Conflicting Christian narratives reflected in bishops Holy Land visit

Bishop Declan Lang (far right) and the Bishops of the Holy Land Coordination prayed in solidarity with the Gazans at the Erez crossing - the Israel/Gaza border during their 2015 visit. (Photo: The Catholic Church for England and Wales)

Fourteen senior Roman Catholic bishops and clergy from across North America, Europe and South Africa completed their annual Holy Land Coordination visit last month themed Prayer, Pilgrimage and Persuasion.

The group visited the West Bank, Hebron and East Jerusalem.

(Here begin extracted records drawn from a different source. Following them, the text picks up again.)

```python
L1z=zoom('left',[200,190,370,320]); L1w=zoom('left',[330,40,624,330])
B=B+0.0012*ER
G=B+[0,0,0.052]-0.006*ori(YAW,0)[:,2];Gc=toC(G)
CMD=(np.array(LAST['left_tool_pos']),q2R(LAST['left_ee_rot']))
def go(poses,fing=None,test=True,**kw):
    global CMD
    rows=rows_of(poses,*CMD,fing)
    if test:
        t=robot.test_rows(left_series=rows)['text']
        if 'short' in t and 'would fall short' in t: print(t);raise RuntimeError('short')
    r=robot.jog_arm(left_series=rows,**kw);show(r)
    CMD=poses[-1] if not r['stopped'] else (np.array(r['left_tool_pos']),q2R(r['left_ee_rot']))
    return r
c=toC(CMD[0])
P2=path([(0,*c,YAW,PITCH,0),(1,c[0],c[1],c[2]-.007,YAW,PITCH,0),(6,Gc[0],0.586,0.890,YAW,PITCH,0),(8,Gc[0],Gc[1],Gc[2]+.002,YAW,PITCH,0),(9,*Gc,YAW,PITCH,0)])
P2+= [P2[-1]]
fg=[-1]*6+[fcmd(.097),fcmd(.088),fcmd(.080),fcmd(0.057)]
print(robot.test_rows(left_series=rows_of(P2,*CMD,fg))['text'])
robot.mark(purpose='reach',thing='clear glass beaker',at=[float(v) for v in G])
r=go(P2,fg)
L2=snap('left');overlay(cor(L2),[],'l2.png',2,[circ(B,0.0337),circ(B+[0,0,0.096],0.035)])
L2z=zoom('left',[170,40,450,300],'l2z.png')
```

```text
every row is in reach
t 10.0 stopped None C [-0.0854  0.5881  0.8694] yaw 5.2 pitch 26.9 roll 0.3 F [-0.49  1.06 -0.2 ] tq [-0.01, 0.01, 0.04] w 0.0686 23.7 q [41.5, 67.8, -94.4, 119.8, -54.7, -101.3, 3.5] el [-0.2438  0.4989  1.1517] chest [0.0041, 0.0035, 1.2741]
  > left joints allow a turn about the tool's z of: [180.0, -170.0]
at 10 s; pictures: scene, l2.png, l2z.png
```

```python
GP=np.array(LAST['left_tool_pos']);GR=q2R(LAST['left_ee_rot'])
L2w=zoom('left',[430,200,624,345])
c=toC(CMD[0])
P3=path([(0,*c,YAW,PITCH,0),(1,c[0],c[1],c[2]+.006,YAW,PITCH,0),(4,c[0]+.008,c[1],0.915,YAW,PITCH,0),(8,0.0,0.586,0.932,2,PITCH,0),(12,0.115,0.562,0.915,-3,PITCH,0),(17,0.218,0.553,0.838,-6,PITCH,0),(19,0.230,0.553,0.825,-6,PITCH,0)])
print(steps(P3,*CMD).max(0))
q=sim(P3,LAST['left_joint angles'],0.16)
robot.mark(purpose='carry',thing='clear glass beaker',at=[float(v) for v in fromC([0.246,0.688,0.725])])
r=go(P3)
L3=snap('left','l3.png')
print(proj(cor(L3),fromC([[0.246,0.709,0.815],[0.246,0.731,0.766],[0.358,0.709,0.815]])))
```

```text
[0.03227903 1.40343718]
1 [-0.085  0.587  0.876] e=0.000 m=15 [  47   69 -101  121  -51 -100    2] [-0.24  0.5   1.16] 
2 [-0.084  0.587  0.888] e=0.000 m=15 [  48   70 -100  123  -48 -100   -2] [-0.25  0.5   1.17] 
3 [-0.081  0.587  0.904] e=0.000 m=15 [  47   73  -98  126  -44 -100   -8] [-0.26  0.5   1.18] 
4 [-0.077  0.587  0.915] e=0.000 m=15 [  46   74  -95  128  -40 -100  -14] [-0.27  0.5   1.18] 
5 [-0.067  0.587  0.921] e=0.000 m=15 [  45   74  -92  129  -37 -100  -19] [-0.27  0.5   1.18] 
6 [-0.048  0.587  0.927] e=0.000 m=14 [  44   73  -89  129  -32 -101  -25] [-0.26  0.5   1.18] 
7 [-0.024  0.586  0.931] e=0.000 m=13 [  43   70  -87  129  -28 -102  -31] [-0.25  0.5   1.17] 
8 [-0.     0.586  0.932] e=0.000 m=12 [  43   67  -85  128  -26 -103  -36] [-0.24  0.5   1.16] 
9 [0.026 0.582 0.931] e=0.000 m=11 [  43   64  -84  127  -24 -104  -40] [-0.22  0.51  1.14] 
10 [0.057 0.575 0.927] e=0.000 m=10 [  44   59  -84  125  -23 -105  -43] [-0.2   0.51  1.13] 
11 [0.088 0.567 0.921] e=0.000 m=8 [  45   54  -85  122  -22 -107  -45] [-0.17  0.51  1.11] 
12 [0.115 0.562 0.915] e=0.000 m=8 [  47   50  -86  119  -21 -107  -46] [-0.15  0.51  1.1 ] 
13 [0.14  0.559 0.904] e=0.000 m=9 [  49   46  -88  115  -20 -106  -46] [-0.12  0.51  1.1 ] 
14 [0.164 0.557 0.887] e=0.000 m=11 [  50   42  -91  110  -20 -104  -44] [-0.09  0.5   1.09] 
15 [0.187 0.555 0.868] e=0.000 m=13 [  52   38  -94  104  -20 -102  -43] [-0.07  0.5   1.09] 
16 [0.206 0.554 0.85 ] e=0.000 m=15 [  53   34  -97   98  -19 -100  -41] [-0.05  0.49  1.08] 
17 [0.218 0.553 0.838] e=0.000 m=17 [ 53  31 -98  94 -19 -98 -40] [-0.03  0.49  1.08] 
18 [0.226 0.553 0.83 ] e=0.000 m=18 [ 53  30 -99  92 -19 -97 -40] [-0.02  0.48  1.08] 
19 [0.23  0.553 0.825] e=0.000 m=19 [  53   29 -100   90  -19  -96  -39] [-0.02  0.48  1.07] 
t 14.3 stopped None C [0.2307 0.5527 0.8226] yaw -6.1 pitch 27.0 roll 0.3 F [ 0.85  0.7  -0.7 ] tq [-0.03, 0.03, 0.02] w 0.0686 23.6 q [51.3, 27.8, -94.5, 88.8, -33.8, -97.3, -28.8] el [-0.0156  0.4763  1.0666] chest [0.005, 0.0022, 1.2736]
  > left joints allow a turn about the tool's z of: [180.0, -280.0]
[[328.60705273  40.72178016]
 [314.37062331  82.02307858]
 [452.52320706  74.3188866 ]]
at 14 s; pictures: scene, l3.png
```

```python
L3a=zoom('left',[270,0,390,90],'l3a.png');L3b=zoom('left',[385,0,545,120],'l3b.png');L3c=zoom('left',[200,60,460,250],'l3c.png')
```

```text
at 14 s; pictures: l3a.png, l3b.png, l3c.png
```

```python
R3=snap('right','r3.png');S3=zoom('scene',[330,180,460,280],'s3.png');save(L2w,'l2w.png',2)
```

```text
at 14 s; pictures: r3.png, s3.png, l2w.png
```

Three of the Bishops also visited Gaza.

Prayer included daily Eucharist celebration, often with local Catholic representatives. Pilgrimage involved visits to local Catholics and political figures, responding to Palestinian requests for greater contact with the wider Christian community. Persuasion referred to representation of the Palestinian situation to politicians and the media back home.

The group controversially referenced Leviticus 25:10, the Jubilee, calling for an end to the “scandal” of “50 years of occupation (by Israel) to which we must never become accustomed.”

“This de facto annexation of land not only undermines the rights of Palestinians in areas such as Hebron and East Jerusalem but, as the UN recently recognized, also imperils the chance of peace,” according to a statement signed by 12 bishops.

The bishops represented the Council of European Bishops’ Conferences, the Commission of the Bishops’ Conferences of the European Community and the Southern African Catholic Bishops’ Conference, as well as other European bishops.

“So many people in the Holy Land have spent their entire lives under occupation, with its polarizing social segregation, yet still profess hope and strive for reconciliation,” the statement continued. “Now, more than ever, they deserve our solidarity,”

Addressing the third objective, persuasion, the bishops called on Christians worldwide: “to recognize our own responsibility for prayer, awareness and action.”

The bishop’s stand was clearly anti-Israel and failed to address Hamas and the Palestinian Authority’s public advocacy of terrorism and the fact that most persecution of Christians in the Holy Land – including martyrdom – is perpetrated by Islamic communities in Gaza and the West Bank.

The bishops’ call for ‘prayer, awareness and action’ from the wider ‘Christian’ community back home did not offer alternative narratives of the root causes and potential solutions for Palestinian suffering, which many Christians and Messianic Jews do subscribe to. The International Christian Embassy Jerusalem (ICEJ), for example, maintains objectives like those of the Holy Land Coordination visits, yet with an understanding that the land of Israel is covenanted by God to the Jewish people (Genesis 12:7, 13:5).